Dos semanas después del inicio de las obras en la avenida César Augusto de Zaragoza, los comerciantes y vecinos de la zona enfrentan los inconvenientes del proyecto, mientras lidian con el ruido constante y las alteraciones en la accesibilidad. Los trabajos de sustitución de la losa del parking de la plaza de Salamero, que tienen una duración estimada de diez meses, están generando preocupación creciente en el comercio de la zona debido a la cercanía de fechas tan importantes para ellos como el Black Friday y la Navidad.
Los trabajos se centran, sobre todo, en la zona más próxima al Hotel Innside Meliá, cuya entrada permanece cubierta por un andamio que dificulta la visibilidad.
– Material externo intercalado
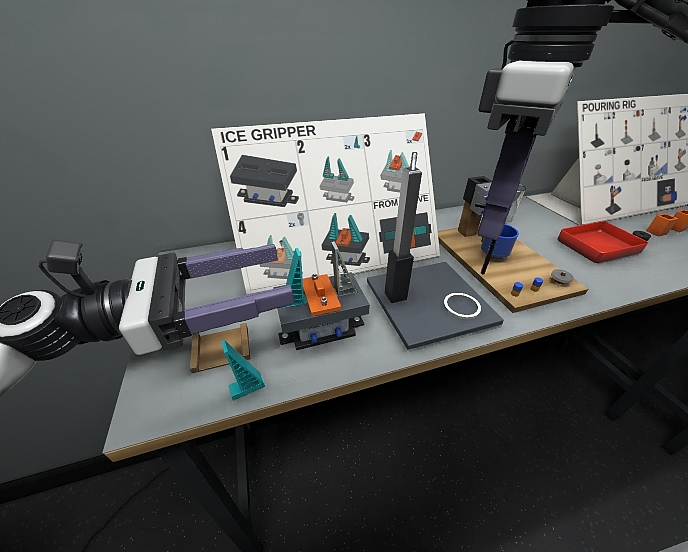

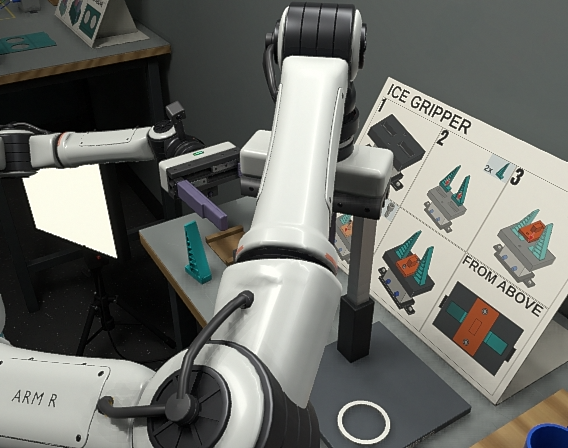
A escaso metros, Javier Rubio, responsable de la farmacia Farmaliving, destaca cómo el cierre de accesos y la reducción del tráfico han impactado en su negocio.
"No solo hay menos clientes por la falta de visibilidad y accesibilidad, sino que el ruido y la falta de información sobre el tiempo que durará la obra aumentan nuestras preocupaciones. Esto se reflejará negativamente en el balance del año", comenta.
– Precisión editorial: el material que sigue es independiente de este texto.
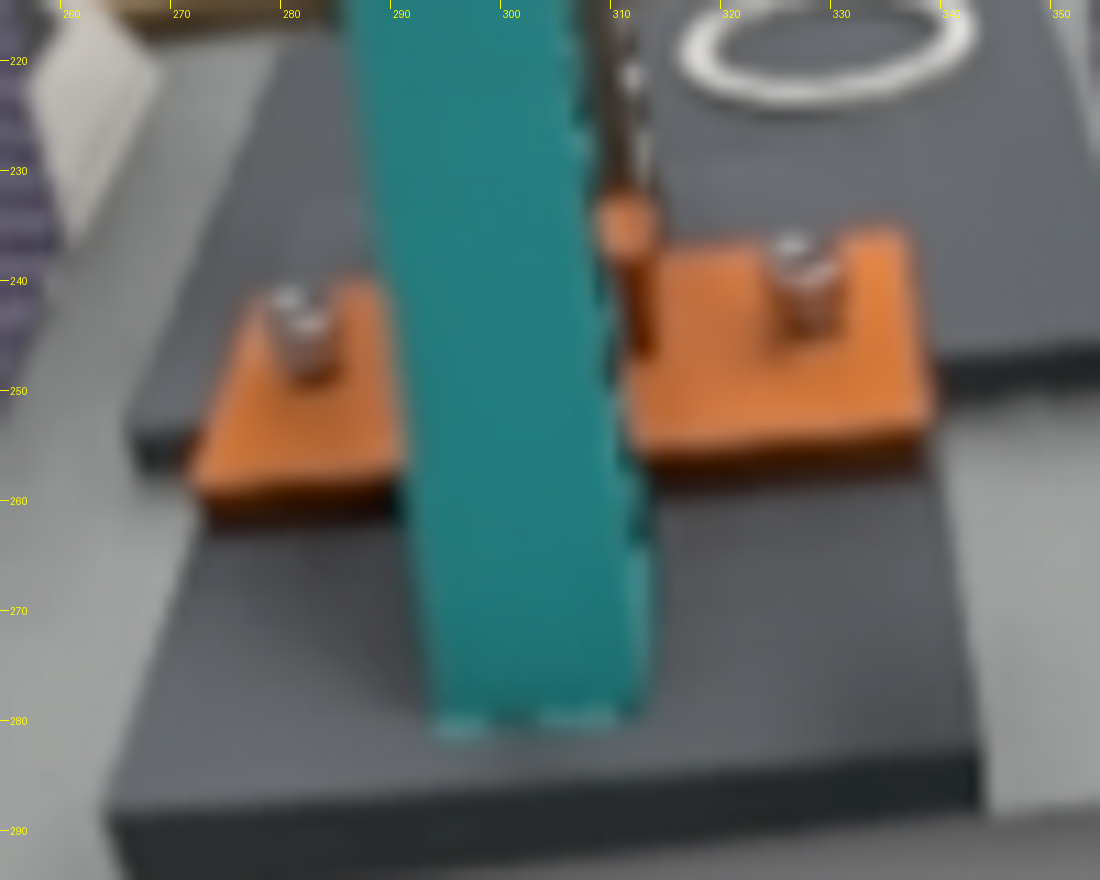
Sin embargo, no todos los comerciantes ven la situación de manera tan negativa. Desde Colchones Aznar, mantienen una perspectiva optimista: “Aunque las molestias actuales son inevitables, creemos que a largo plazo será positivo para todos. La calle será más atractiva, peatonal y transitable”. Aseguran que, aunque ahora enfrentan desafíos, esperan beneficiarse en el futuro.
Los bares y restaurantes de la avenida también se han visto afectados. “La clientela ha disminuido considerablemente, especialmente los que dependían del transporte público para llegar”, explica una empleada del Café Bar Lugano, uno de los establecimientos hosteleros afectados.
Además, señala que la interrupción de líneas de autobús ha complicado su propio traslado al trabajo. Este efecto recuerda a los problemas sufridos durante las obras de la plaza Salamero, que generaron un impacto similar en los negocios del área y son todavía muy recientes.